Nos últimos três anos, o Brasil recuperou as boas taxas de crescimento de que desfrutava no passado. Como consequência disto, o desemprego manteve-se em níveis historicamente baixos e a pobreza diminuiu. Como dizem os americanos: até agora, tudo bem.
Mas, em contraste com esta situação muito positiva, o clima nos mercados financeiros raramente foi tão sombrio. Ultimamente, as expectativas do mercado financeiro em relação às variáveis mais relevantes da economia têm-se revelado muito erradas. Em artigo recente, o ex-diretor do Banco Central, Luiz Eduardo de Assis, lembrou que, no início do ano, o Boletim Focus — que reúne previsões de 140 instituições financeiras — previa que o PIB cresceria em 2024, 1,5%, quando, na realidade, já sabemos que a economia crescerá mais que o dobro disso, 3,4%.
O Focus, em tom mais otimista, previu que o dólar fecharia o ano em R$ 5, mas fechará acima de R$ 6 e a taxa Selic, no final do ano, seria de 9%, quando sabemos que isso irá encerrar o ano em 12,25%. Os mercados também erram para o lado do otimismo.
Os estados de espírito dos mercados financeiros sempre influenciaram o clima da economia e condicionaram a ação governamental.
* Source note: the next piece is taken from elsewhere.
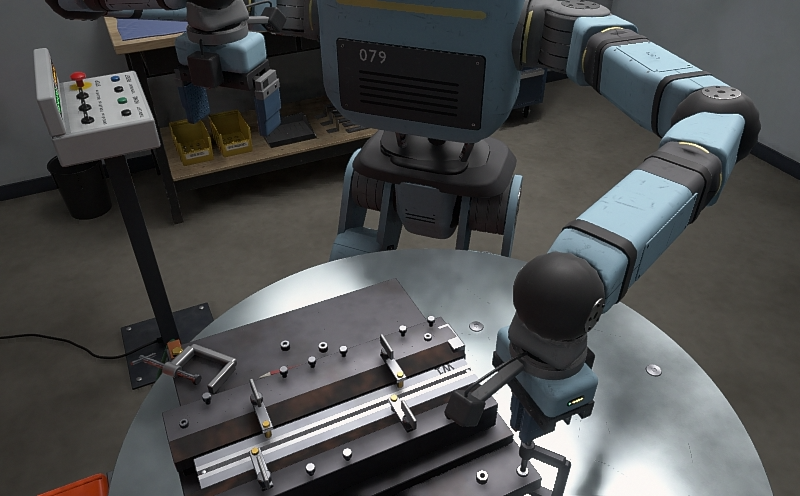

Os governos que dependem da dívida pública para funcionar, como acontece com todos os Estados modernos, têm de ouvir não só a opinião dos cidadãos, mas também a opinião dos seus credores, aqueles que compram e vendem os seus títulos de dívida. Os governos que sonham libertar-se das pressões do mercado precisam primeiro de se livrar do financiamento privado da sua dívida, ou pelo menos manter a dívida num nível muito moderado.
Os governos que sistematicamente gastam mais do que arrecadam em impostos acabam por ser mais responsáveis perante os mercados do que perante os eleitores. Se se recusarem a fazê-lo, numa atitude obstinada e rebelde, acabam por pagar o preço da desorganização da economia, com aumento das taxas de juro e da inflação, o que termina na desestabilização política.
Os governos populistas, além de serem sempre obstinados e pouco versados em questões económicas, têm uma forte tendência para gastar excessivamente na despesa pública. Estes excessos transformam-se em défices orçamentais, que se traduzem num aumento da dívida pública. Acima de um certo limite, os mercados começam a punir estes excessos, exigindo taxas de juro mais elevadas para continuar a financiar a dívida. Neste ponto, os governos começam a protestar contra os mercados, culpando-os pelos seus problemas.
Se os governos recuarem e aderirem a alguma forma de restrição fiscal, poupando para evitar que a dívida fique fora de controlo, será estabelecido um certo equilíbrio. Mas, se o governo insistir em cortejar os seus eleitores e continuar a gastar, não há forma de escapar ao desastre. As taxas de juro disparam ou os investidores fogem das obrigações governamentais, forçando a sua monetização e a inflação a explodir. Não há caminho alternativo.
Como disse há pouco, os mercados cometem muitos erros, mas, certos ou errados, têm grande poder sobre a política económica do governo e nem mesmo os governos autoritários são capazes de impor completamente a sua vontade em questões financeiras. No presente caso do Brasil, a intuição dos mercados tem muito mérito, uma vez que o actual surto de crescimento tem em grande parte a sua origem no excesso de gastos públicos.
Este excesso alimentou o consumo das famílias e impulsionou a actividade económica, mas ocorreu à custa de um grande aumento da dívida pública a um ritmo que não é sustentável. Em dezembro de 2022, a relação dívida/PIB era de 71,8% e o Instituto Fiscal Independente do Senado estima que chegará a 80% até o final de 2024, caminhando para algo em torno de 85% até o final de 2026. Nas condições atuais, um aumento de mais mais de 12 pontos percentuais no mandato do presidente Lula.
É uma trajetória que, se não for revertida, nos levará a uma espécie de colapso. Se o governo continuar a ignorar a realidade económica e apenas ficar de olho nas próximas eleições e na manutenção do poder, não haverá como errar nas suas previsões: estaremos perdidos.